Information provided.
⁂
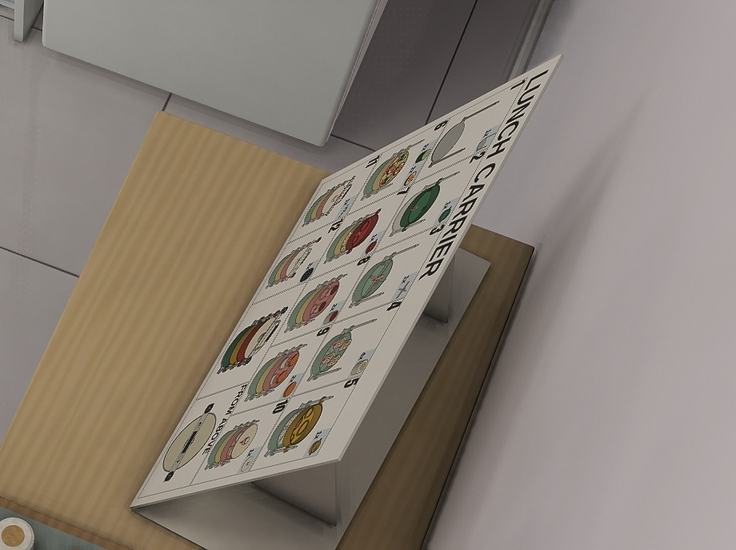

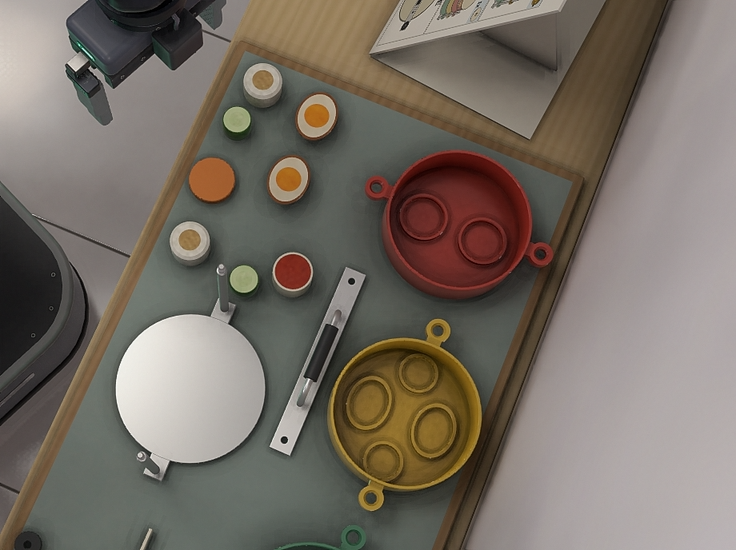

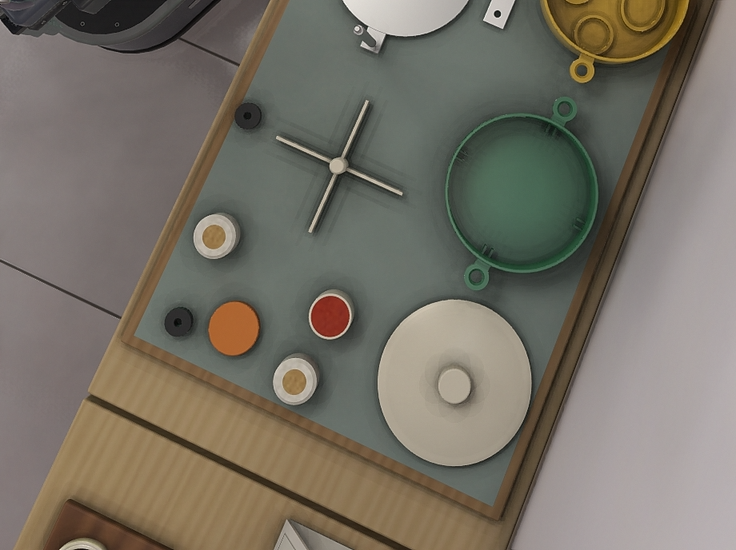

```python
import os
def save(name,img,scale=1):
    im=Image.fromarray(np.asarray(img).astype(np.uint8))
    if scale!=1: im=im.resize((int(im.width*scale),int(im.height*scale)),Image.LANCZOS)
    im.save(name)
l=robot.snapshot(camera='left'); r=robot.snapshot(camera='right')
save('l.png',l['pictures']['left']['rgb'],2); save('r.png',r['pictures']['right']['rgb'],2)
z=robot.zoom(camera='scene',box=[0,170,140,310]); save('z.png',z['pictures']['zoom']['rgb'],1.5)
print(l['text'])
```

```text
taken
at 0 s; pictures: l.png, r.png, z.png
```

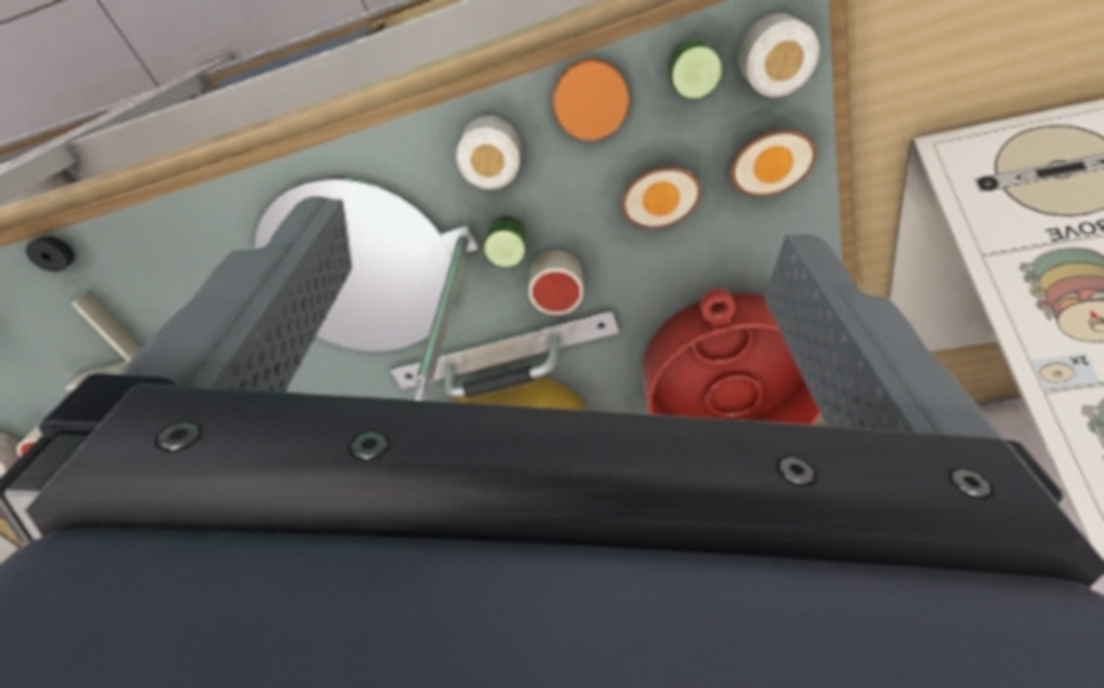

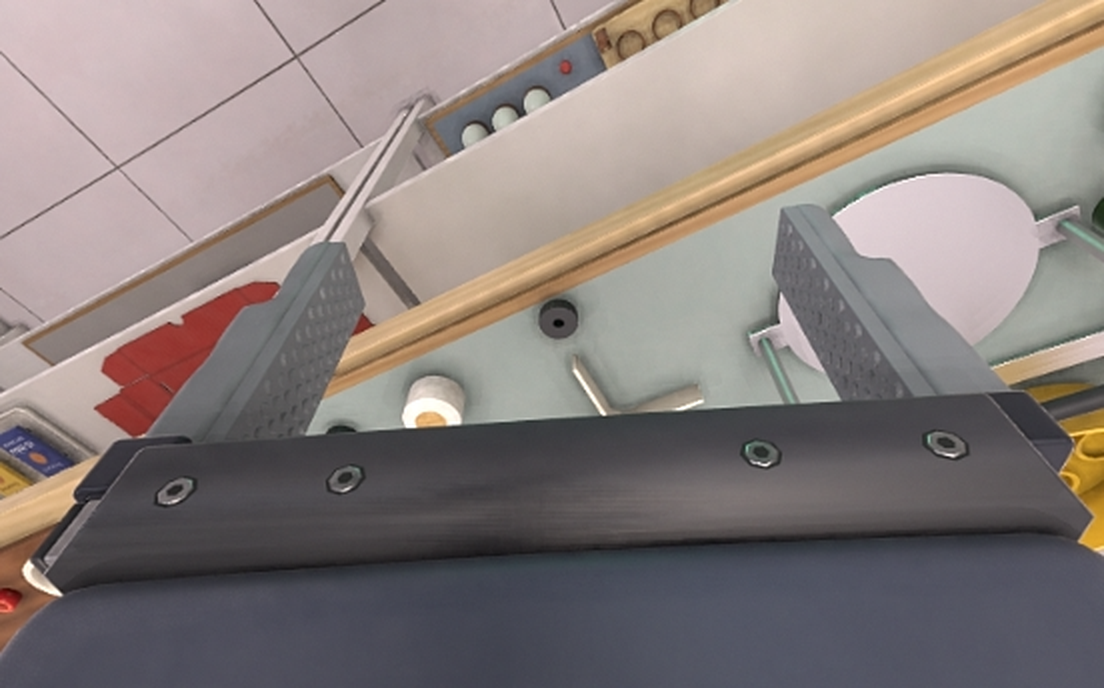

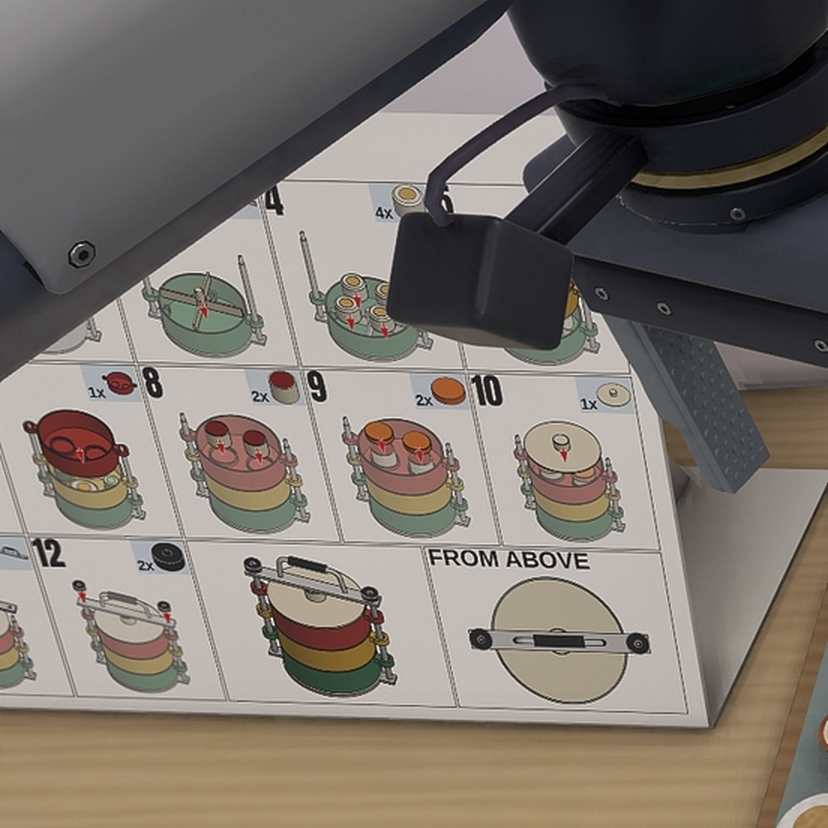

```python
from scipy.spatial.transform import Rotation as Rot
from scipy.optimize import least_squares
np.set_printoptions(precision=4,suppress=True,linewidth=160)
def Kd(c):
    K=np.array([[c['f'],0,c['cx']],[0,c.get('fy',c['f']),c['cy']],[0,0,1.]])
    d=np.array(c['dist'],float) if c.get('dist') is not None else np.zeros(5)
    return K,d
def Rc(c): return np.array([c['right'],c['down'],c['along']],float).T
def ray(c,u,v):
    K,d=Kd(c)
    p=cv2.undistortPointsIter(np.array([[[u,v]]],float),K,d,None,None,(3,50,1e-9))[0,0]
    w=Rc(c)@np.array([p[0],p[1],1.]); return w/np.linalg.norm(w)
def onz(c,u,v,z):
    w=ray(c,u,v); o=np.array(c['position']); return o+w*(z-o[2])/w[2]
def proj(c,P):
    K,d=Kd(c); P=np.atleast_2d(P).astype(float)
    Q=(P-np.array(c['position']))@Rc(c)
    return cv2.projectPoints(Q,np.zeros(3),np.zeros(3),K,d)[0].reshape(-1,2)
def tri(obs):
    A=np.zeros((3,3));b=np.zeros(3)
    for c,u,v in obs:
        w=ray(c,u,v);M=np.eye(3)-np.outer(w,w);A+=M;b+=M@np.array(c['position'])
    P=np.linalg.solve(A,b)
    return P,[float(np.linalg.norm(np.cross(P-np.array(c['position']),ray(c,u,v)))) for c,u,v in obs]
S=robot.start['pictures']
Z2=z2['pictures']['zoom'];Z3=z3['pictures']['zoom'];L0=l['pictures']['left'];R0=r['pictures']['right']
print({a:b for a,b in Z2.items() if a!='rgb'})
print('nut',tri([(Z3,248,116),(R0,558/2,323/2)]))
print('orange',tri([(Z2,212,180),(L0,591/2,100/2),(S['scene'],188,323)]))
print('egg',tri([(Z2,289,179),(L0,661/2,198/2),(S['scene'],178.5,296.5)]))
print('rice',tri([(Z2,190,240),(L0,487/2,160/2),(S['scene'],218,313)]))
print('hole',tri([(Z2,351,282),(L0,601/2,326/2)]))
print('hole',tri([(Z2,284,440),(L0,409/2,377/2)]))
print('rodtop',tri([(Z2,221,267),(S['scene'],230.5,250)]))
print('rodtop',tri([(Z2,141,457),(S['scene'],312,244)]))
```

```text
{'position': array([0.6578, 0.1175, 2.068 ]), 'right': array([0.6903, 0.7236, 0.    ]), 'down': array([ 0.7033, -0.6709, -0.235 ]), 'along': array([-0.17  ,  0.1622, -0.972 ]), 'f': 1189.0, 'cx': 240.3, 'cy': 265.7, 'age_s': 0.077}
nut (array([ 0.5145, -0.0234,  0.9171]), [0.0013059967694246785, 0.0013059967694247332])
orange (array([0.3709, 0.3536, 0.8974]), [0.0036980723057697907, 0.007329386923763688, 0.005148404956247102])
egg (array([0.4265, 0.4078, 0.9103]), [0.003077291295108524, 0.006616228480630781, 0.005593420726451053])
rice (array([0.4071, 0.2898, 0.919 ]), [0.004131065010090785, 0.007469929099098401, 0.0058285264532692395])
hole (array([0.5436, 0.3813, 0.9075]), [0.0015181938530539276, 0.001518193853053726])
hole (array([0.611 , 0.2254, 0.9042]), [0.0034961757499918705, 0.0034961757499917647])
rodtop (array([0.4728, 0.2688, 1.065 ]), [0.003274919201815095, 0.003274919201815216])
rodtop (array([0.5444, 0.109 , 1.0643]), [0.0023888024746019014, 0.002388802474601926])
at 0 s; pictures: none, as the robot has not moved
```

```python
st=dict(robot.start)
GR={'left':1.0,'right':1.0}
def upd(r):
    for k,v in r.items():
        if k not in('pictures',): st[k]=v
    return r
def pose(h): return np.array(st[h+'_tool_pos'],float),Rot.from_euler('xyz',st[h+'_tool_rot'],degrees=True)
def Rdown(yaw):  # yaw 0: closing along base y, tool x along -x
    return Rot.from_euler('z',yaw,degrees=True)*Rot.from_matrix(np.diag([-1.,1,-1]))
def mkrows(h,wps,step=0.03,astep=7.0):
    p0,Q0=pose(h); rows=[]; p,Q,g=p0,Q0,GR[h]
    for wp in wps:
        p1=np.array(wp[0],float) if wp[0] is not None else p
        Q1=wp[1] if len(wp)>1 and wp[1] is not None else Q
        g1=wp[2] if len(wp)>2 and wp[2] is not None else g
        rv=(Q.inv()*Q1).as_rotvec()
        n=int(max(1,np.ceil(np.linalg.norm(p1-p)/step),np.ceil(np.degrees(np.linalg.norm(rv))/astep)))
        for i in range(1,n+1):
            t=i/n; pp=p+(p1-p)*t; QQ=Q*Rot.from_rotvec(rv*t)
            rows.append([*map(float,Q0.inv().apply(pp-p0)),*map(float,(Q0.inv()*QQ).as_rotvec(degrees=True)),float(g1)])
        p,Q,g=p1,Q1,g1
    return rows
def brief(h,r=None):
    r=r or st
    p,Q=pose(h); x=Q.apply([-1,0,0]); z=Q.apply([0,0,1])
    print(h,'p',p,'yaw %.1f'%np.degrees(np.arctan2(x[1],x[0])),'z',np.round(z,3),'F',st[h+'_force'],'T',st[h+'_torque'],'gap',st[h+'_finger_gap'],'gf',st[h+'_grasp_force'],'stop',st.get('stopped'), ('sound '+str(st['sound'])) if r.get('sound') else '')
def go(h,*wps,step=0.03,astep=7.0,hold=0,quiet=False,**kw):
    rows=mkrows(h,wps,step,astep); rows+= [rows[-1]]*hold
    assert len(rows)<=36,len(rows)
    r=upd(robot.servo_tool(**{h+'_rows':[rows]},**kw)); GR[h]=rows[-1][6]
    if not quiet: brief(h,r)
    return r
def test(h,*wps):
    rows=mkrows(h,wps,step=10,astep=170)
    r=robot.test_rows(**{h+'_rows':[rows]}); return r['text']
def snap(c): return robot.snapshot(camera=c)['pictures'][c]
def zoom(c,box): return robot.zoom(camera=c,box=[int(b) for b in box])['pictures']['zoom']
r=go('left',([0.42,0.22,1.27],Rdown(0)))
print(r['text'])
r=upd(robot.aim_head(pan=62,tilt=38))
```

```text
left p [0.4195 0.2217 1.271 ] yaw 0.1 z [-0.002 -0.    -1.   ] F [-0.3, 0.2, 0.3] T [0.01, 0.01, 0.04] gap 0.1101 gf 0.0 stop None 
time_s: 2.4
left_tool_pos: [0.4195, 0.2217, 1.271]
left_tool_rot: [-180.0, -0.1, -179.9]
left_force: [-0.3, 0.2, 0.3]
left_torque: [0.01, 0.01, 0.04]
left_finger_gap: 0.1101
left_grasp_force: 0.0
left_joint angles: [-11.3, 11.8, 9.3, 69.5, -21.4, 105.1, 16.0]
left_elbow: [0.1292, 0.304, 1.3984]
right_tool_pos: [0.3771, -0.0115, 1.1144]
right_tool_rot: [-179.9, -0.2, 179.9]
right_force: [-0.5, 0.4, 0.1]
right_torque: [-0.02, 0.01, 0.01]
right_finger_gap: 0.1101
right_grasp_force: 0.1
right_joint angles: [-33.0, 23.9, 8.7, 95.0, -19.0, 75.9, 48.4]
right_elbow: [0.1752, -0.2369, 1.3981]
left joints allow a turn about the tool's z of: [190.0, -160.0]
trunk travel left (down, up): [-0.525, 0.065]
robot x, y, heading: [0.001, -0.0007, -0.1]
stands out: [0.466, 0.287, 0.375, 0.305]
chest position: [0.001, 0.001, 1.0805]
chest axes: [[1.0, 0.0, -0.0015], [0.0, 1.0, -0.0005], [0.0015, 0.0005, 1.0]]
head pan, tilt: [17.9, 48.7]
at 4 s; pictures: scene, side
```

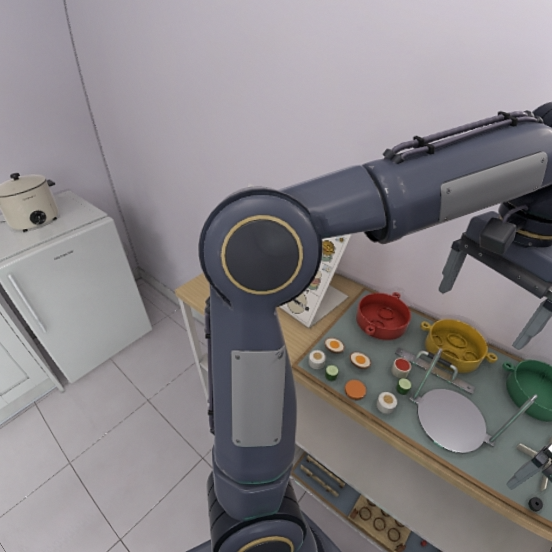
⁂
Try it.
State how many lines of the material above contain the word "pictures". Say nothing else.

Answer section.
10